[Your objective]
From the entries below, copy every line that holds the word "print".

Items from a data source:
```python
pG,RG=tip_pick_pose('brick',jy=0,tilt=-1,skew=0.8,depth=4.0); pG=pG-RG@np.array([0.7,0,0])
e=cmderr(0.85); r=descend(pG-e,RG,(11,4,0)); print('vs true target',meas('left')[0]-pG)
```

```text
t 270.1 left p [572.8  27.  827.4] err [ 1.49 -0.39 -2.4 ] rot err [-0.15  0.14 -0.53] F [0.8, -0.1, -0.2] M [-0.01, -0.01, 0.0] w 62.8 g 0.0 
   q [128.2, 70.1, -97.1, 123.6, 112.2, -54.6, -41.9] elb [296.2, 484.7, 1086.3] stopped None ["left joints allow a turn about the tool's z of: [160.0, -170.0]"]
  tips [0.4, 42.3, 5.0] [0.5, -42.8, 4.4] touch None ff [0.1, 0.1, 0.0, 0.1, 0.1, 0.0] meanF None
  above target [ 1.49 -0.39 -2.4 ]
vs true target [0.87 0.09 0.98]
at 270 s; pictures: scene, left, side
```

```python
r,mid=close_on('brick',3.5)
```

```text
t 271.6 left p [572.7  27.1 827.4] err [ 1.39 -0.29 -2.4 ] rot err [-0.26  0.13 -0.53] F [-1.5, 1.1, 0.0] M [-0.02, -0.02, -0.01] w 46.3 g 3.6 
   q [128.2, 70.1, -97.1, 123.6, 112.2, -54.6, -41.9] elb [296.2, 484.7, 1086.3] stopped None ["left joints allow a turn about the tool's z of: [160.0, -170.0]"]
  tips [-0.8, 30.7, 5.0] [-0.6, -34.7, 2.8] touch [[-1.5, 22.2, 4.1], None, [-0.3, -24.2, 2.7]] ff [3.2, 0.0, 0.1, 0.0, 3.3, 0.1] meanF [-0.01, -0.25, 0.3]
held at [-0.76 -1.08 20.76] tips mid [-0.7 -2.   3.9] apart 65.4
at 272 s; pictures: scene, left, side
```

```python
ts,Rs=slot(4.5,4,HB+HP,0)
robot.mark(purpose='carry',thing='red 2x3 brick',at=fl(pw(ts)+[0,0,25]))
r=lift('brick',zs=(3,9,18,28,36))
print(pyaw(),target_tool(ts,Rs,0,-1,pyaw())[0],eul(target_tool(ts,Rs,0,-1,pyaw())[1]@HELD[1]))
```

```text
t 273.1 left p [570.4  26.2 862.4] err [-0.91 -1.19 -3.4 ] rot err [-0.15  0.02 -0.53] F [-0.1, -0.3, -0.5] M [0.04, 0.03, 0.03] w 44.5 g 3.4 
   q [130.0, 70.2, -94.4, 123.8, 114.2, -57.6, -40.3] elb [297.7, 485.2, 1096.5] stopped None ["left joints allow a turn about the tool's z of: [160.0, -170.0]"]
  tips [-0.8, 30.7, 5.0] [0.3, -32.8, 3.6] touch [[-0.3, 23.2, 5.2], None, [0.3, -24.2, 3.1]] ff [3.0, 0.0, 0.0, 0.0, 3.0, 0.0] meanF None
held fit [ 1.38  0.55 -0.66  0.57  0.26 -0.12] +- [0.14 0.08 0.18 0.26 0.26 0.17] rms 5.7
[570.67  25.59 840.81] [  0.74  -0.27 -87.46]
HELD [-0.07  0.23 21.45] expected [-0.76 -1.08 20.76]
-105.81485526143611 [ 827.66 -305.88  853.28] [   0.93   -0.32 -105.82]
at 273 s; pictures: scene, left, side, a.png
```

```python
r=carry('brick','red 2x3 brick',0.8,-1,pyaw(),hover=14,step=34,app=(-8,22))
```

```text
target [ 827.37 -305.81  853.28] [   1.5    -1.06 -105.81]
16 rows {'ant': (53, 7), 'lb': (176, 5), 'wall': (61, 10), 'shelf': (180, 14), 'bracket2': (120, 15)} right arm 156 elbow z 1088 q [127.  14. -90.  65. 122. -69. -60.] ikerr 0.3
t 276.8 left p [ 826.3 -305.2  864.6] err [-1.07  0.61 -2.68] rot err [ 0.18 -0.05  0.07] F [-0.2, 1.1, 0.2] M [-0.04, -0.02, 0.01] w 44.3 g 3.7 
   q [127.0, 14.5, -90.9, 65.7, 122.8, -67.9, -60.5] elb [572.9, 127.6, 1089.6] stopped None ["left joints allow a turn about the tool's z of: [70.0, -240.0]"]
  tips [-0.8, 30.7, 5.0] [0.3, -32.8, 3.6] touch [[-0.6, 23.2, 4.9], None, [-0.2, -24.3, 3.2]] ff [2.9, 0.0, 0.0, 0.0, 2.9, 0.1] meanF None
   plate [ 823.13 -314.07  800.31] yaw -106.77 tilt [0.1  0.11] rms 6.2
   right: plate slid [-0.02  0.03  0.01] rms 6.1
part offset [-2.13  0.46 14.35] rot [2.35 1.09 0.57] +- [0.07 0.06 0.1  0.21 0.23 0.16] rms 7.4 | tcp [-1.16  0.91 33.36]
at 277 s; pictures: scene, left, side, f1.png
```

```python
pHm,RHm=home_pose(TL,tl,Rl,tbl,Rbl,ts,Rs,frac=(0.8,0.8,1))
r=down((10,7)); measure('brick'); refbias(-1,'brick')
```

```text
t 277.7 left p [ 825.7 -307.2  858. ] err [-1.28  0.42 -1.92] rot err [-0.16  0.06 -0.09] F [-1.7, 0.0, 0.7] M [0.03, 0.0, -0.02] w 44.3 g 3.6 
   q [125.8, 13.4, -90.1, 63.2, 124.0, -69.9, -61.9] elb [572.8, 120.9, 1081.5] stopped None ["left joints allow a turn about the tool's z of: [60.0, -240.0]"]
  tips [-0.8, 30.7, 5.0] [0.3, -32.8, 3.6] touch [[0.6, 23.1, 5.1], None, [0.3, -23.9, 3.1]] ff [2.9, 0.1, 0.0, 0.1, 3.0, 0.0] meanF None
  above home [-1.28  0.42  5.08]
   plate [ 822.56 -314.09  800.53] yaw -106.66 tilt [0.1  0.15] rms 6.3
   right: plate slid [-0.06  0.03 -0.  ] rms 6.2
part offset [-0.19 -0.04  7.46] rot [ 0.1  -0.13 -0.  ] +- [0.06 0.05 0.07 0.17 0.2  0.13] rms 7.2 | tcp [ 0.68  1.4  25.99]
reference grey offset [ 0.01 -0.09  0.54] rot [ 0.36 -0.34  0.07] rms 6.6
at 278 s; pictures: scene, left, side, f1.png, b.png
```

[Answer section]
e=cmderr(0.85); r=descend(pG-e,RG,(11,4,0)); print('vs true target',meas('left')[0]-pG)
print(pyaw(),target_tool(ts,Rs,0,-1,pyaw())[0],eul(target_tool(ts,Rs,0,-1,pyaw())[1]@HELD[1]))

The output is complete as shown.